Pourquoi le doxxing doit-il être pris au sérieux ?
Le « doxxing », qui consiste à diffuser les informations d’une personne est une pratique illégale qui expose les victimes. Entre raids numériques et vie réelle, 20 Minutes fait le point sur cette pratique grâce à l’éclairage de Yasmine Buono, fondatrice de l’organisme Net Respect et spécialiste du cyberharcèlement.
Le doxxing, qui consiste à divulguer des informations personnelles sur quelqu’un dans le but de lui nuire, est puni par la loi qui prévoit des peines pouvant aller jusqu’à trois ans de prison et 45.000 euros d’amende. « Quand on publie une liste de noms et de coordonnées permettant d’atteindre des personnes, on est conscient que, potentiellement, certaines personnes passeront à l’acte », juge Yasmine Buono qui estime que les personnes à l’origine de cet appel ne « peuvent ignorer » sa dangerosité.
Pourquoi cette pratique est-elle extrêmement violente ?
Qui plus est ici, le doxxing s’allie à un appel au meurtre. Qualifiés de « pourritures » et de « vermines en robe noire », les avocats visés doivent être « éliminés » et envoyés « dans un fossé », écrit le site. « C’est la grande majorité des avocats qu’il est nécessaire de neutraliser », gronde Réseau libre en accompagnant leur texte d’une photographie de guillotine. Dans le billet de lundi, l’auteur surnommé Léon appelle à « mettre au pas ce troupeau de connard avec les seules méthodes restantes et que je vous laisse imaginer ».
« Après des appels comme ça, les personnes visées risquent de subir un raid numérique lors duquel elles vont recevoir des insultes, des menaces et des appels au meurtre par centaine », prévient Yasmine Buono. Ce cyberharcèlement, bien connu depuis quelques années, a parfois des conséquences dramatiques. « Les victimes reçoivent un torrent de haine qui peut briser une réputation, une carrière et même une vie », rappelle la spécialiste du cyberharcèlement qui appelle à ne surtout pas « minimiser » la brutalité de ces pratiques.
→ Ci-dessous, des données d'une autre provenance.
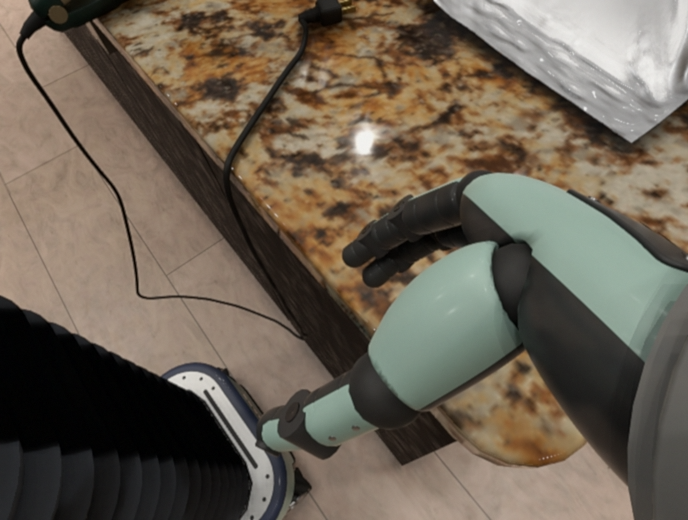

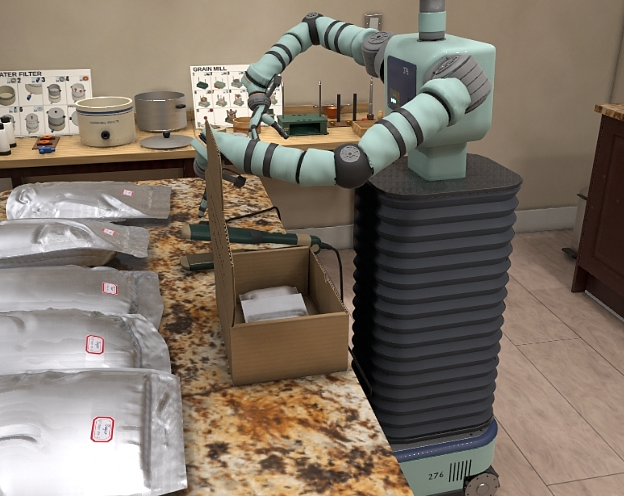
Régulièrement, des victimes se suicident, démunies face à ce déferlement de violence, comme la jeune Lindsay, âgée de seulement 13 ans lorsqu’elle se suicide en mai 2023. Le cyberharcèlement s’est d’ailleurs poursuivi après sa mort, les parents de l’enfant dénonçant l’horreur des messages qui ont continué à affluer, tels que « t’as bien fait de te suicider » ou « Lindsay enfin morte ». « Cette violence touche toutes les facettes de la vie de la victime et entraîne aussi des dégâts collatéraux dans son sillage comme un parent, un mari ou une femme », explique Yasmine Buono.
Les personnes visées sont-elles en danger physiquement ?
« Il n’y a pas de frontière entre le Web et la vie réelle. Ce qui se joue en ligne aura forcément des conséquences hors ligne », prévient Yasmine Buono. La fondatrice de l’organisme Net Respect rapporte le cas de garçons victimes de doxxing qui ont ensuite été attendus et battus à la sortie de leur établissement scolaire. Le doxxing pourrait donc entraîner des violences physiques à l’encontre des victimes, voire de leur proche.
« Les enfants de ces personnalités peuvent aussi être visés par exemple », avertit Yasmine Buono. La spécialiste du cyberharcèlement regrette qu’« aujourd’hui, vos opinions politiques [puissent] vous mettre en danger de mort » et conclut : « au regard de la haine et de la violence dans nos sociétés le risque est très grand. » Reste donc à savoir si les auteurs de ces appels au meurtre seront identifiés et poursuivis alors que le site, hébergé en Russie, se vante d’être hors de portée de la justice française.